But this is (stone-cold) misinformation. Of course, TikTok is rampant with these health conspiracy theories, but in 2024 it’s not just TikTok; the same false messaging is wafting around X, Instagram and Facebook, and it’s damaging.
What is hypopituitarism?
“Hypopituitarism is a rare condition in which the pituitary gland does not make enough of certain hormones,” says Dr Paul Jenkins, consultant endocrinologist at the London Endocrine Centre. “[It] can develop suddenly after brain injury, surgery or bleeding, or very slowly in response to a slowly growing tumour (almost always benign) of the pituitary gland.”
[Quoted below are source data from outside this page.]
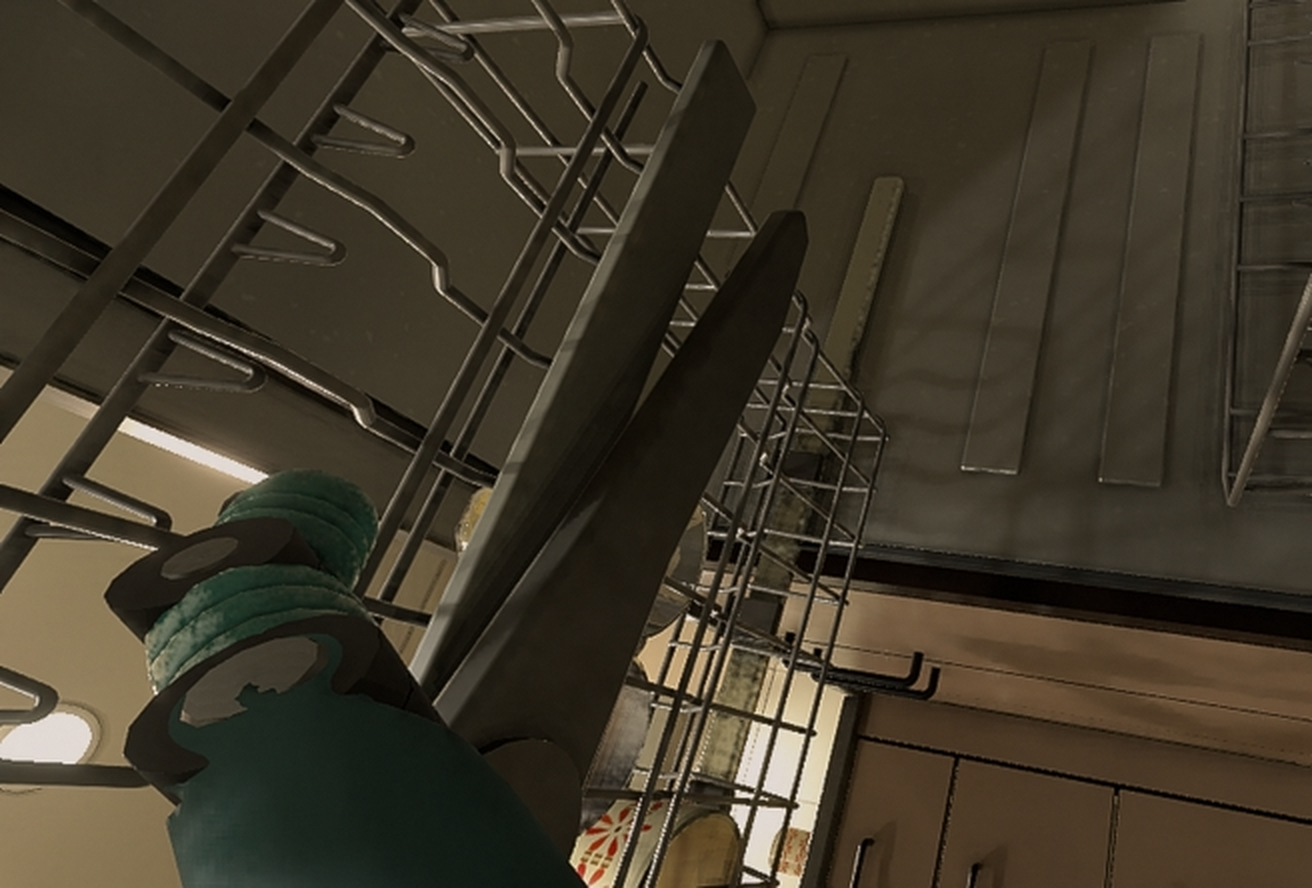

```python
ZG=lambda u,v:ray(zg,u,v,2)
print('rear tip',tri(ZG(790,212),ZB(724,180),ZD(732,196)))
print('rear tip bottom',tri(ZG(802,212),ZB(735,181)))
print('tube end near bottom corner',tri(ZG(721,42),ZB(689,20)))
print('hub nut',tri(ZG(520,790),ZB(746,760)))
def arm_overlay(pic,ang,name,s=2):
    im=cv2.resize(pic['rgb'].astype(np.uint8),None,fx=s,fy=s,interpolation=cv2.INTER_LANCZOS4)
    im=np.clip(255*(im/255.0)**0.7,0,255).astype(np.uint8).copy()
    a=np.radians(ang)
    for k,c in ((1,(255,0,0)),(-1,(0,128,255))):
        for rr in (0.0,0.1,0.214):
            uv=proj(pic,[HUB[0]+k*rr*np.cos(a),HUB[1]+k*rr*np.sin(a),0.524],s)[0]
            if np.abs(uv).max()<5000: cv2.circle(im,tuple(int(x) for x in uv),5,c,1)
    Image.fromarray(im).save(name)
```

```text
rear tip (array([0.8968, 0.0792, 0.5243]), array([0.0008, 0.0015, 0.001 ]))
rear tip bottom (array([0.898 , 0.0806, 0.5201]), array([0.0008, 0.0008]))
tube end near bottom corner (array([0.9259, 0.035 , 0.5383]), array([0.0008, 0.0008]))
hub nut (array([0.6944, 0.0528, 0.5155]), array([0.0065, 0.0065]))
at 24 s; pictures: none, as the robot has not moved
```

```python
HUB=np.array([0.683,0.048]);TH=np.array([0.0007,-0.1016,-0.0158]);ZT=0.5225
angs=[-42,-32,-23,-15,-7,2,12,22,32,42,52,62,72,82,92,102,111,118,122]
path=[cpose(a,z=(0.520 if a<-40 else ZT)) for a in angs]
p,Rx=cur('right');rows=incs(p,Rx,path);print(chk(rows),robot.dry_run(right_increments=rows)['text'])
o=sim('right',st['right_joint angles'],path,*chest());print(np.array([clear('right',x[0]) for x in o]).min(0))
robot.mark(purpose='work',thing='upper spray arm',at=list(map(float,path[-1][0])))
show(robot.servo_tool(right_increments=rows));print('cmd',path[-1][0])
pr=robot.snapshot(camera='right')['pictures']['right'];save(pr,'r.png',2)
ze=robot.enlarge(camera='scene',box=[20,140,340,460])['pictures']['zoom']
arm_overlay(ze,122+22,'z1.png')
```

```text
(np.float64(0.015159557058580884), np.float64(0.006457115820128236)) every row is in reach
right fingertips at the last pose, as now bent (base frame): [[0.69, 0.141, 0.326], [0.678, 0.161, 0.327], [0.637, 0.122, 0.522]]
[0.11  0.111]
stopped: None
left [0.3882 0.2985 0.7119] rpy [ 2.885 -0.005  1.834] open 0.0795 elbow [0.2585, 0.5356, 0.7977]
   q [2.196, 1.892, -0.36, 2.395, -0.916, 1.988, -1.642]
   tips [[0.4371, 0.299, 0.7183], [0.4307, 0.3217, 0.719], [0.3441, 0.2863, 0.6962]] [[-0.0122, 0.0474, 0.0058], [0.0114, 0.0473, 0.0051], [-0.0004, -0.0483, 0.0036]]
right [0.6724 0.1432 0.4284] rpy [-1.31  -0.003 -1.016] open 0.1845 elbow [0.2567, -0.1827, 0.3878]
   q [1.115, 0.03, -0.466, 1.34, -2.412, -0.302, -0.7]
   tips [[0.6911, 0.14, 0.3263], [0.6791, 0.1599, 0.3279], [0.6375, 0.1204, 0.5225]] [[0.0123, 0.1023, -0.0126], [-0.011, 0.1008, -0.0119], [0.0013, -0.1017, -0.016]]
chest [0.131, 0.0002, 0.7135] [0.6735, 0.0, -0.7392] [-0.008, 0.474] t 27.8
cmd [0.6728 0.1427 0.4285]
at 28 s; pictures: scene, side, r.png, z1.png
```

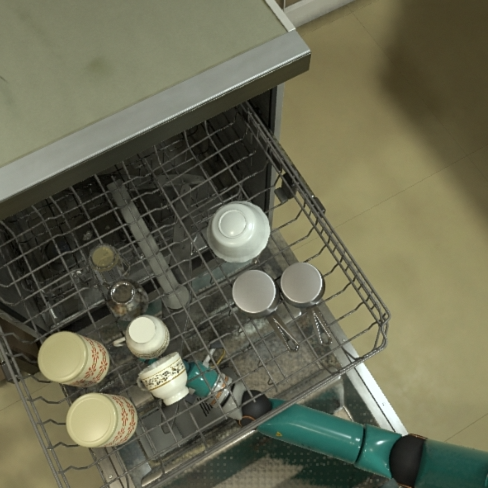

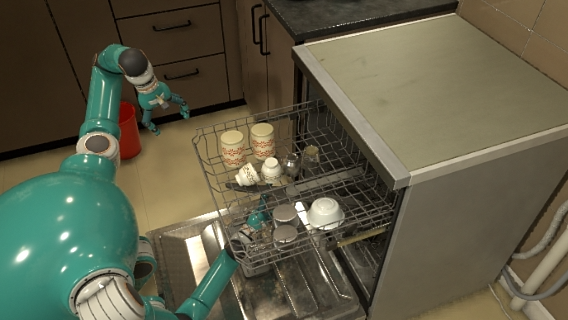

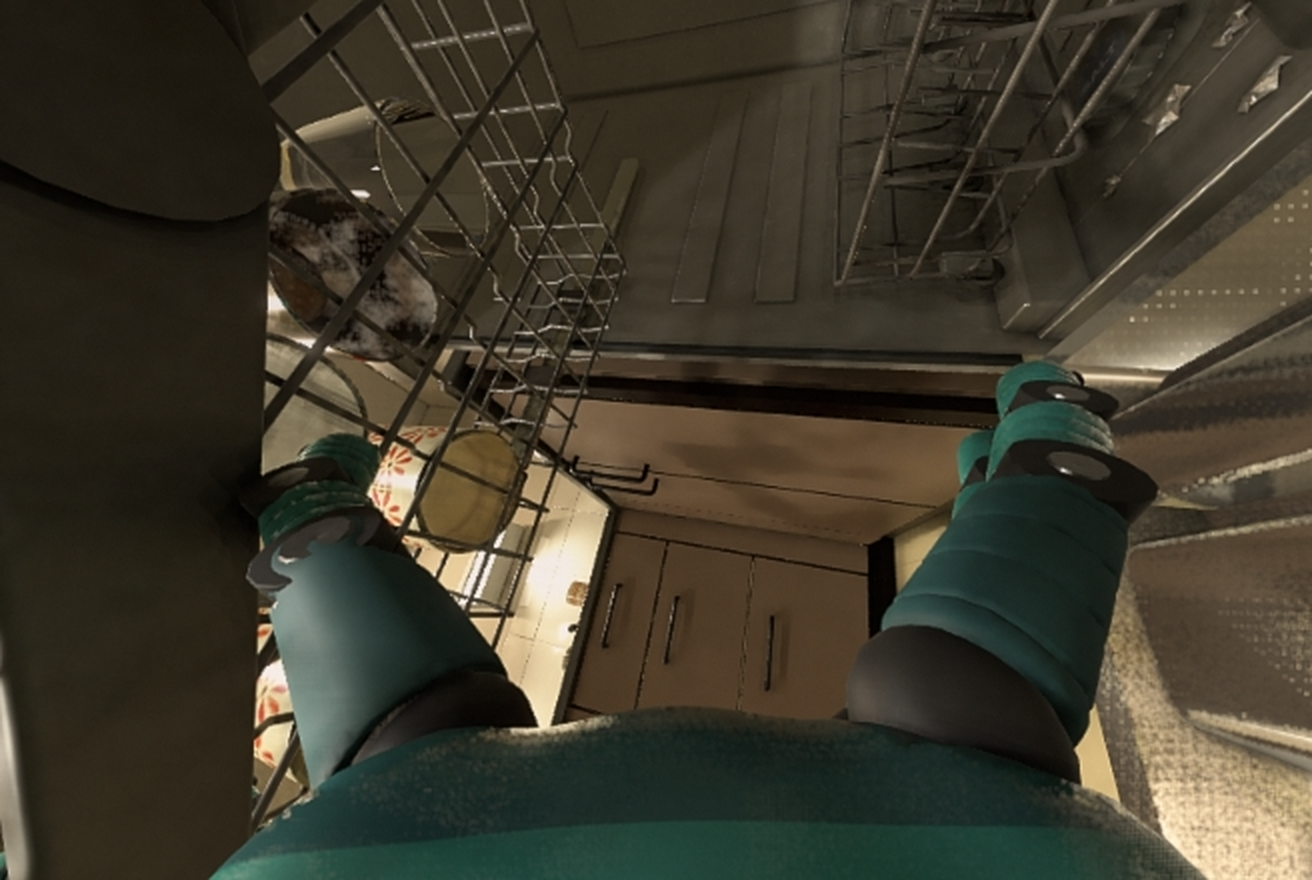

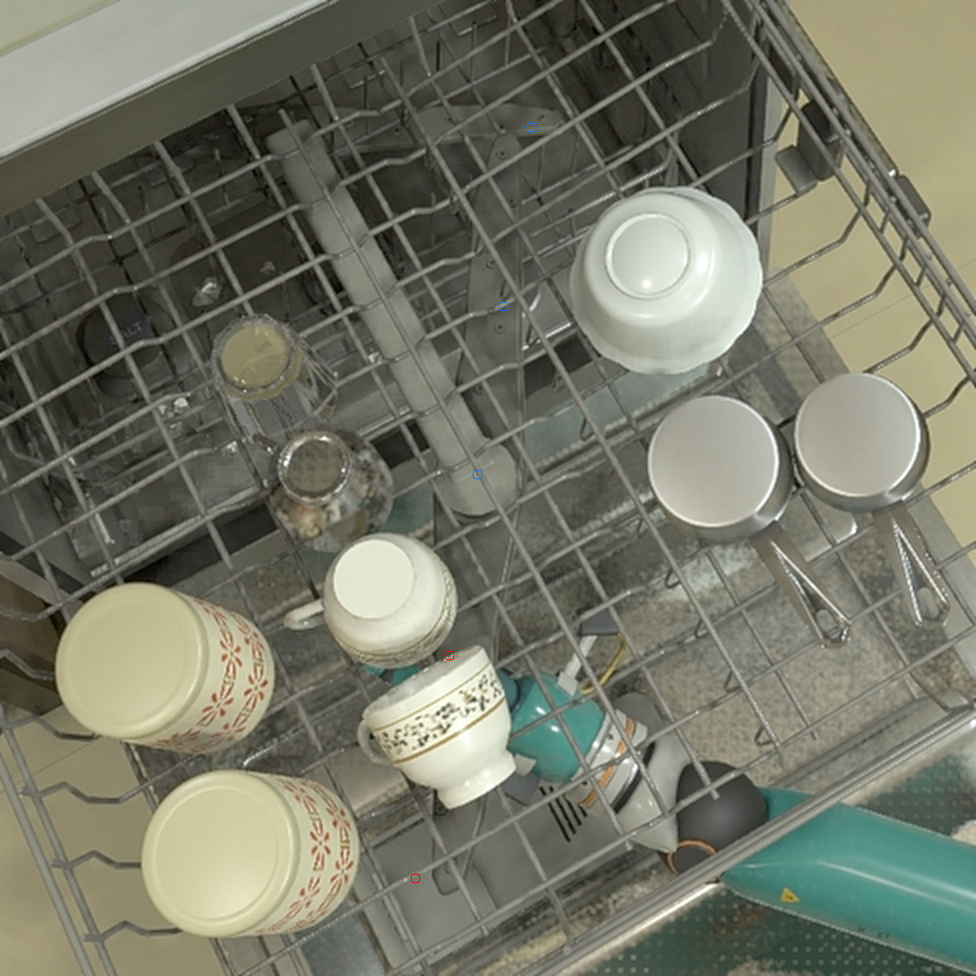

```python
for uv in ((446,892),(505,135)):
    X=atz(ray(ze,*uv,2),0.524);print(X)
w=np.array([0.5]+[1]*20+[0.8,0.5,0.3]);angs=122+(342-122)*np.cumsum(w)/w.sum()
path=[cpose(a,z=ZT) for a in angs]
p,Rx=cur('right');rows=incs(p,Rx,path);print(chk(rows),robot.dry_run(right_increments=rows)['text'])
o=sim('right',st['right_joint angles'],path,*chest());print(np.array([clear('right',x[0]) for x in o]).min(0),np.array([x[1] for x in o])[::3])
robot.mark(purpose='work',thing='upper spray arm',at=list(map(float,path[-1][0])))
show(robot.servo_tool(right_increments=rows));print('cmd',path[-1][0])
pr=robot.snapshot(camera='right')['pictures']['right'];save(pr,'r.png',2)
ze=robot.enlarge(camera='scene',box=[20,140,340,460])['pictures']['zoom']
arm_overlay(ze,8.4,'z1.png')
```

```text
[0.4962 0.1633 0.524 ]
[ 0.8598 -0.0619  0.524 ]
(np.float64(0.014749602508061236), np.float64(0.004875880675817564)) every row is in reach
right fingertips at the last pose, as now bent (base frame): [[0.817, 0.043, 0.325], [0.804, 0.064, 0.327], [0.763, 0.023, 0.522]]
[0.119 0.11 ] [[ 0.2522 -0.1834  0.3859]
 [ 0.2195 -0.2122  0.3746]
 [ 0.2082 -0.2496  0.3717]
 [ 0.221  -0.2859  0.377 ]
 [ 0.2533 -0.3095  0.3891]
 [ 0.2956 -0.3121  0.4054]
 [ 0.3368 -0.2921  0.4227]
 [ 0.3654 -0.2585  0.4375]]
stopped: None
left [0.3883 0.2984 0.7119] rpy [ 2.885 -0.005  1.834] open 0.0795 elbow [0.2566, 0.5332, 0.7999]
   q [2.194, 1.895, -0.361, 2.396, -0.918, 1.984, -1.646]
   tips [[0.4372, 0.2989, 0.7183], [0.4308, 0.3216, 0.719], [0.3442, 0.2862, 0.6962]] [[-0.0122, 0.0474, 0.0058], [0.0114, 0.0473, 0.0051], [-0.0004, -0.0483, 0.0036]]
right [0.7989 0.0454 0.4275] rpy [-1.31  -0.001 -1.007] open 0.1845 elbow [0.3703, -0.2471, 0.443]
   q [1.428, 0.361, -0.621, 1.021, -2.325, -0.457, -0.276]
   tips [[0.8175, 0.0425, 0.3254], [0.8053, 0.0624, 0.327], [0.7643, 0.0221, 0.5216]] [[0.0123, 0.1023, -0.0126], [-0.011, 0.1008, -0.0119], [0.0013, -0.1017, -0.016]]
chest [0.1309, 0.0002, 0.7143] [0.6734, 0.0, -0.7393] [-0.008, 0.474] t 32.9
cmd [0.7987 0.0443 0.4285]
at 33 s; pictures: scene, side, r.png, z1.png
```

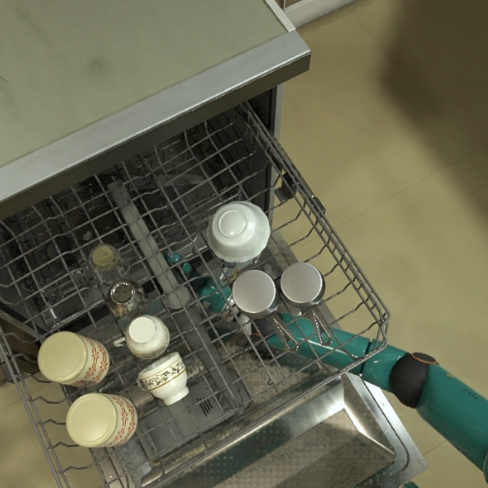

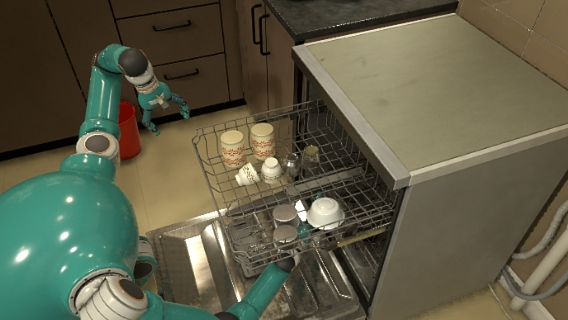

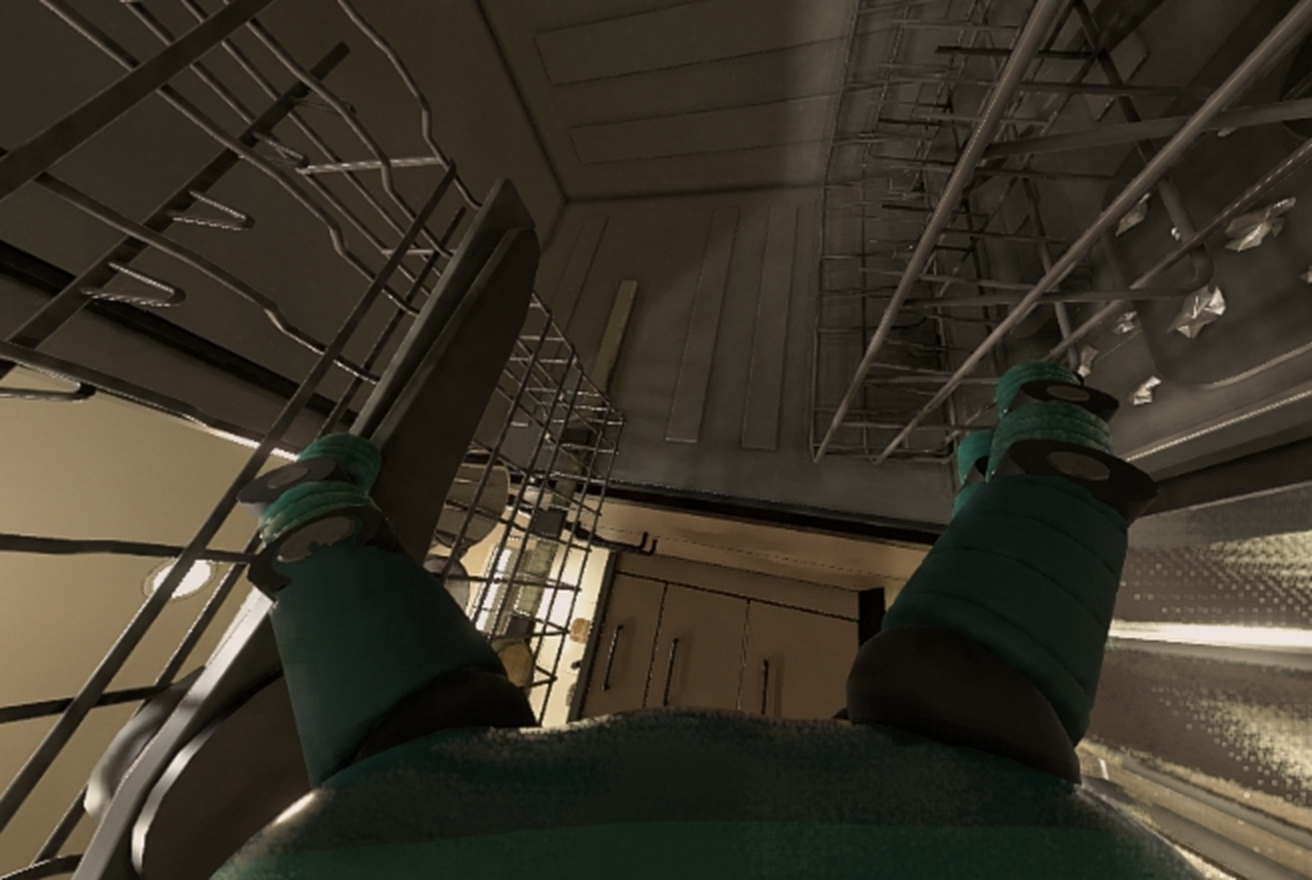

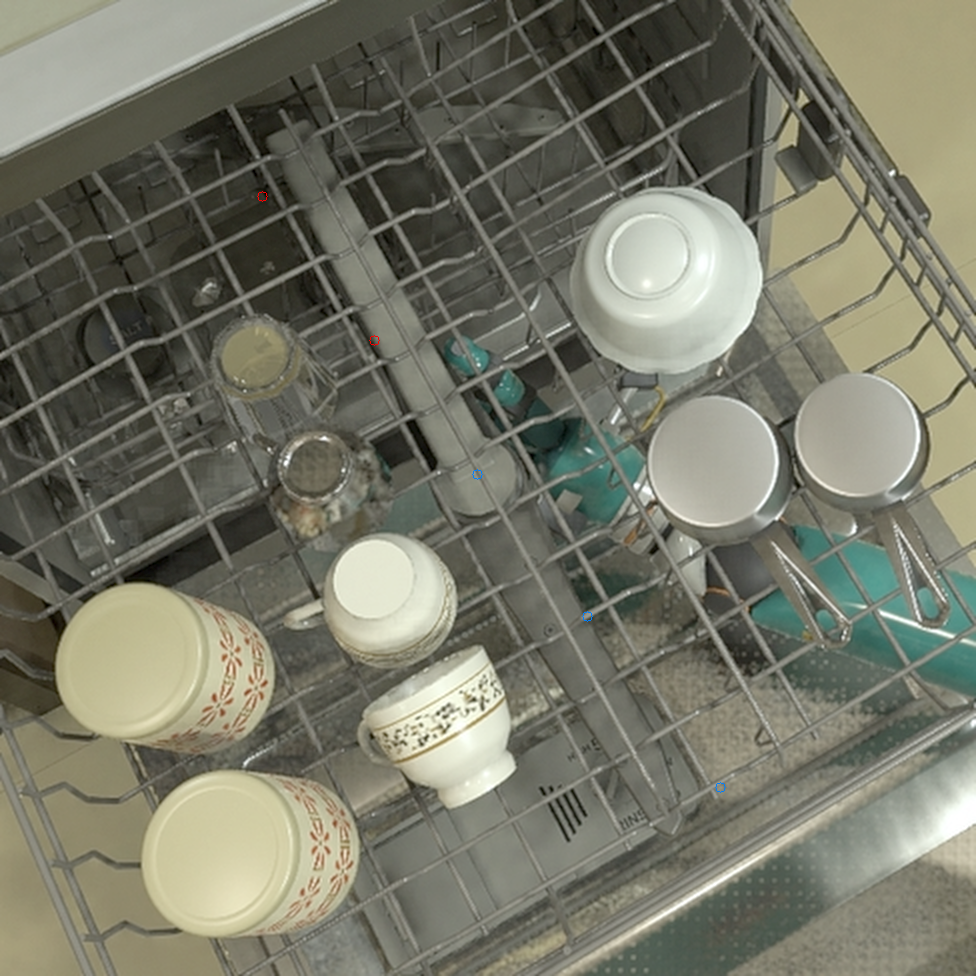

Betul Hatipoglu, MD is a professor of medicine at the CWRU School of Medicine, and previously a staff endocrinologist at the Cleveland Clinic. She describes the pituitary gland as a master gland, “as big as a chickpea, that sits between our eyebrows and is attached to our brain like a cherry and its stalk.
“It’s the chief of our hormonal glands — thyroid, adrenal, testis/ovaries — [and is] a centre for hormonal balance,” Hatipoglu continues. “When the pituitary gland is silenced, the end gland — the thyroid, let’s say — is perfectly healthy but does not receive any signals.”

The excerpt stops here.